Not long after, I discovered learning to manage people is really hard. It’s equally as hard to be an individual contributor. The pathway to become better at work contains a lot of ah-ha moments, mixed with the necessary pain of self-discovery.
My personal experience as a young CEO bore this out twenty years ago, as I found myself leading a team of twenty-five people. I assumed my authority came from simply being the boss. So I started telling people what to do, based on my position at the top of the organization. Trouble was, I didn’t realize I was spending most of my time talking “at” my team, not listening to them, and even less time attempting to understand them or their perspectives.
It took one of our more seasoned people at the time, Scott Sparrow, to pull me aside and say, “James, you’re usually correct, but your approach and timing are way off, and therefore nobody wants to listen or work with you.”
Ouch. Apparently, in addition to being a very poor listener, I had mastered the art of ‘saying just the wrong thing at just the wrong time.’
Great job, James. Welcome to leadership.
The Golden Rule
Left to their own devices, people generally lean on the ‘golden rule’ they learned in Kindergarten (”Treat others as you would like to be treated”). Myself—I want people to be direct with me. To the point. Brutally candid. And do it quickly so as not to waste time. Well, I followed the golden rule. With. Every. Single. Person.
Sounds great at first, but it's a flawed principle. People don't want to be treated in the same ways. They yearn to be treated in a way that resonates with them, their priorities, and values. So treating others the way I wanted to be treated doesn't always work. Unfortunately, most of us are not born with the uncanny ability to deftly and precisely read people, and especially not in the daily-flow of our work projects.
Eventually, I found an executive coach that helped me understand how to read people better and discover what each of our team uniquely needed from me. Using behavioral assessment tools, I learned how to ask better questions and employ curiosity with direct reports and in my meetings. And I also learned to adapt to my team’s needs, and I unlocked the ability to ask questions and make intentional decisions about how I interact with people based on what I learned.
This was invaluable.
Fast forward 25 years, many hundred learning lessons, and several companies later, my cofounder Megan and I have a shared passion for cultivating great workplaces and helping people work better, together. Yet, any leader worth their salt knows that this is no easy feat, even with a concerted, daily commitment to fostering a positive culture.

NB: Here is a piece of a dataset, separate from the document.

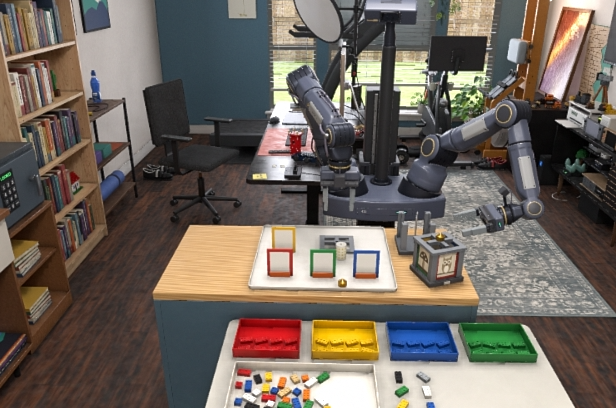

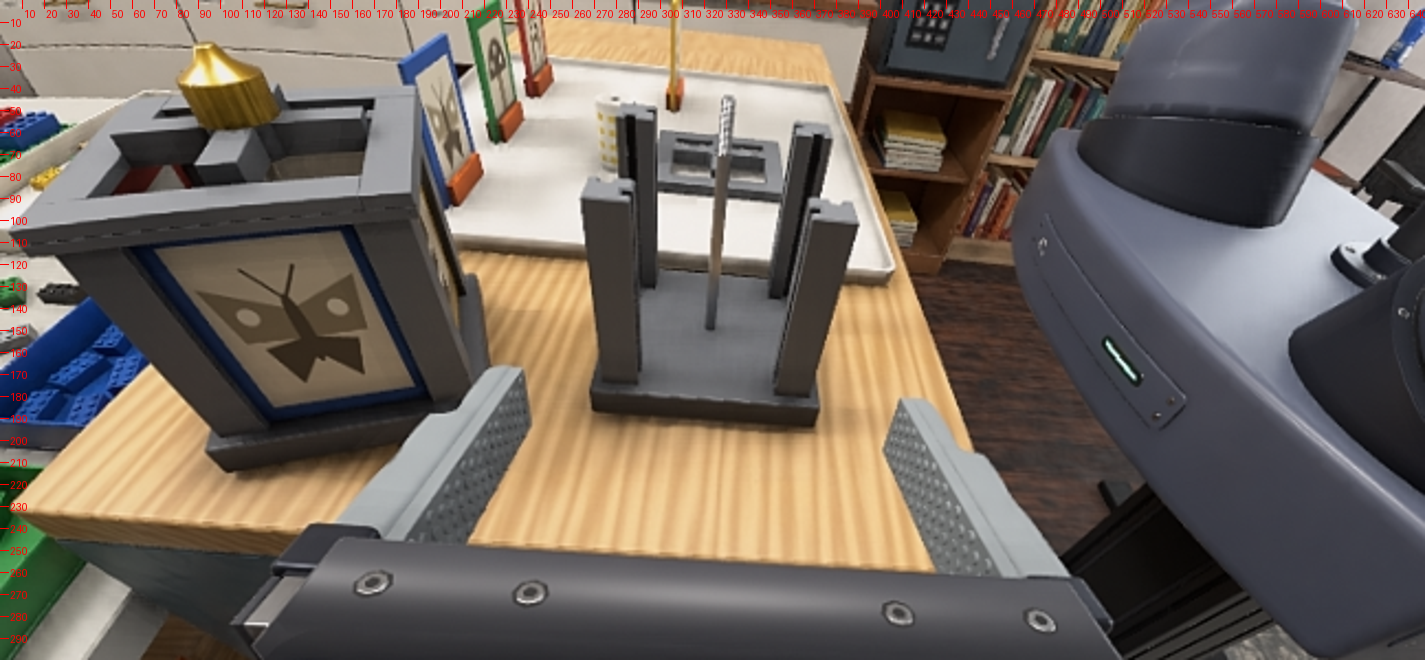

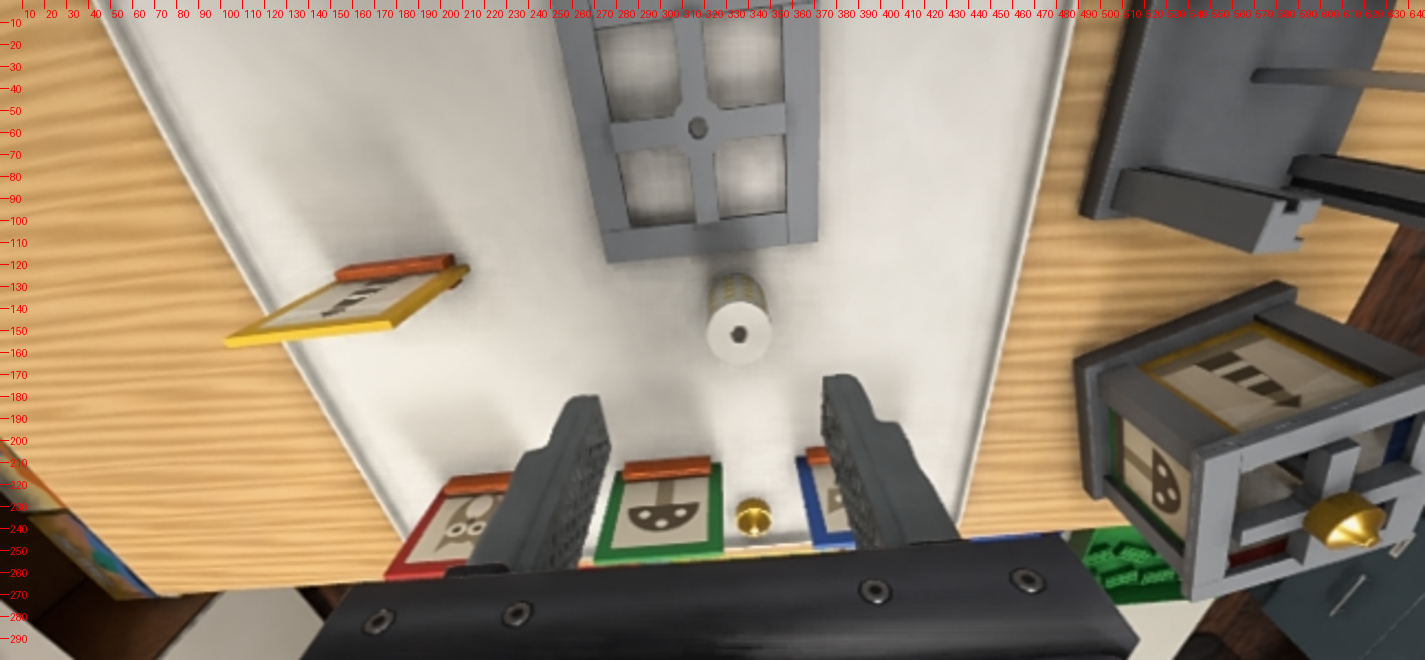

That, combined with my earliest leadership lessons, created Happy’s first source of truth: the cornerstones of engagement – effective teamwork, healthy communication, and genuine connections – all are contingent on first understanding each other.
It made me more effective - as an individual and as a leader. As a result I could help our team achieve better outcomes. It wasn't just about people feeling good about our interactions, we were actually performing better as a result. I felt if I could share this "big win" with our team we could build on this exponentially. But how would I be able to pass this down to them effectively?
The Value of Coaching
Executive coaching was cost prohibitive for our entire company at scale. I intuitively knew that if everyone received the individualized insights and coaching I did as CEO, we could really bridge the gap with engaging people and helping them discover each other. I struggled with taking many of the same ah-ha moments I received with John and carrying them deeper into the organization.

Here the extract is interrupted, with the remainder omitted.